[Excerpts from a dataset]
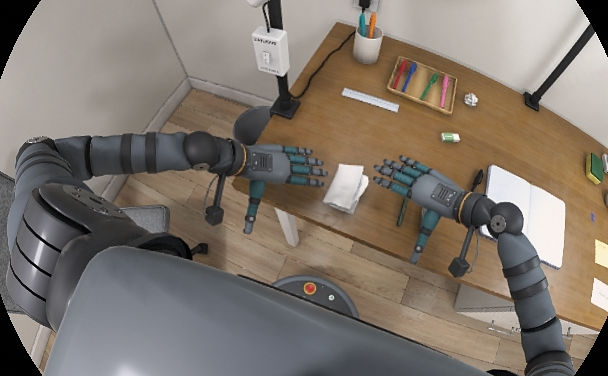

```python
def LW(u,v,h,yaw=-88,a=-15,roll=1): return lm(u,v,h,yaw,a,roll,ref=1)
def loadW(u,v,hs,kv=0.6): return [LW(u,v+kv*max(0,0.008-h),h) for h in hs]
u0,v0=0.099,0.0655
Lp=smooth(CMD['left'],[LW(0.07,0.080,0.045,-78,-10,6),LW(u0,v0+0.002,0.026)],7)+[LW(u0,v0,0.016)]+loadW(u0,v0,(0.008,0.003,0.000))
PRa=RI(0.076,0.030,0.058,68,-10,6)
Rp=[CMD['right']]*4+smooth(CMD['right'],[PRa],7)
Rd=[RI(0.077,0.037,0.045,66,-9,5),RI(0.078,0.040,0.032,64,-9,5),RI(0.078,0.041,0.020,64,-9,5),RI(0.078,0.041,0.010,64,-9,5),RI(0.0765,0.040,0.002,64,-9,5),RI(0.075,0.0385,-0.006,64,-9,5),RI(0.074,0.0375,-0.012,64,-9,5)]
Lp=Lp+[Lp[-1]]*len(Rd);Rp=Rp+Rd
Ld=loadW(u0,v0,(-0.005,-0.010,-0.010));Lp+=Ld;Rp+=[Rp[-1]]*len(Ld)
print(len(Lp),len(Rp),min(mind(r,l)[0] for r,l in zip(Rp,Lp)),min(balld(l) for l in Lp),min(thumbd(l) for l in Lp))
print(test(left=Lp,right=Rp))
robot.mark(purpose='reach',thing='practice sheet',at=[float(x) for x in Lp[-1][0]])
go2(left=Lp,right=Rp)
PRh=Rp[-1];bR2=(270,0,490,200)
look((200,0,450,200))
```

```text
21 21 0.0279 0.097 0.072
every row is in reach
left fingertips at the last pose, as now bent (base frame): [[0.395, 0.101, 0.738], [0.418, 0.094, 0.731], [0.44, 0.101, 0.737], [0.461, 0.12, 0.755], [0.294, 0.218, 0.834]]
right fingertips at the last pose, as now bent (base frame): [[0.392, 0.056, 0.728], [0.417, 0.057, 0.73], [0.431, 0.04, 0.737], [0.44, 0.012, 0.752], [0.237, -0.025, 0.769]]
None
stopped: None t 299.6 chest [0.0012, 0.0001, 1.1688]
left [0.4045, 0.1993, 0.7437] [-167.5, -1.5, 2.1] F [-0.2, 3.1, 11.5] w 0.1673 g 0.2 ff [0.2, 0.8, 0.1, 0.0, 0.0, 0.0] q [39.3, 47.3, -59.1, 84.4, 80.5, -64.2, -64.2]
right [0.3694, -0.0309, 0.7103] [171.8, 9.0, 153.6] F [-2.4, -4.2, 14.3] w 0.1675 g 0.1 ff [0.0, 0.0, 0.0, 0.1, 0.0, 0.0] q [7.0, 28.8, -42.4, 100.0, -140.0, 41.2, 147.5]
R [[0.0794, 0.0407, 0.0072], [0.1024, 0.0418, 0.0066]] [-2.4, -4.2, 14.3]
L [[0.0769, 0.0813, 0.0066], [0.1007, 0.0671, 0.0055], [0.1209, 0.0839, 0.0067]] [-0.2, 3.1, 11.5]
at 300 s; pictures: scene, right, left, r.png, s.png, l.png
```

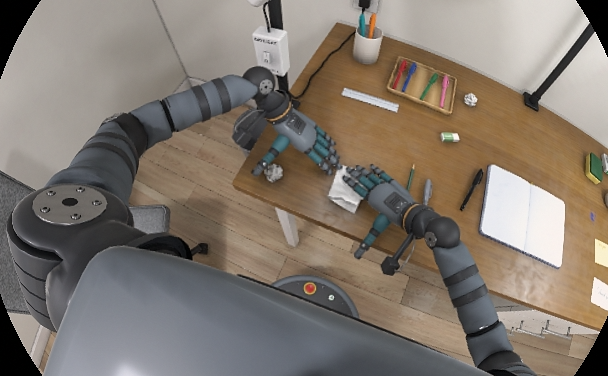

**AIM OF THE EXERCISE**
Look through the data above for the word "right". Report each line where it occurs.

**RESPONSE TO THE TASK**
Rp=[CMD['right']]*4+smooth(CMD['right'],[PRa],7)
print(test(left=Lp,right=Rp))
go2(left=Lp,right=Rp)
right fingertips at the last pose, as now bent (base frame): [[0.392, 0.056, 0.728], [0.417, 0.057, 0.73], [0.431, 0.04, 0.737], [0.44, 0.012, 0.752], [0.237, -0.025, 0.769]]
right [0.3694, -0.0309, 0.7103] [171.8, 9.0, 153.6] F [-2.4, -4.2, 14.3] w 0.1675 g 0.1 ff [0.0, 0.0, 0.0, 0.1, 0.0, 0.0] q [7.0, 28.8, -42.4, 100.0, -140.0, 41.2, 147.5]
at 300 s; pictures: scene, right, left, r.png, s.png, l.png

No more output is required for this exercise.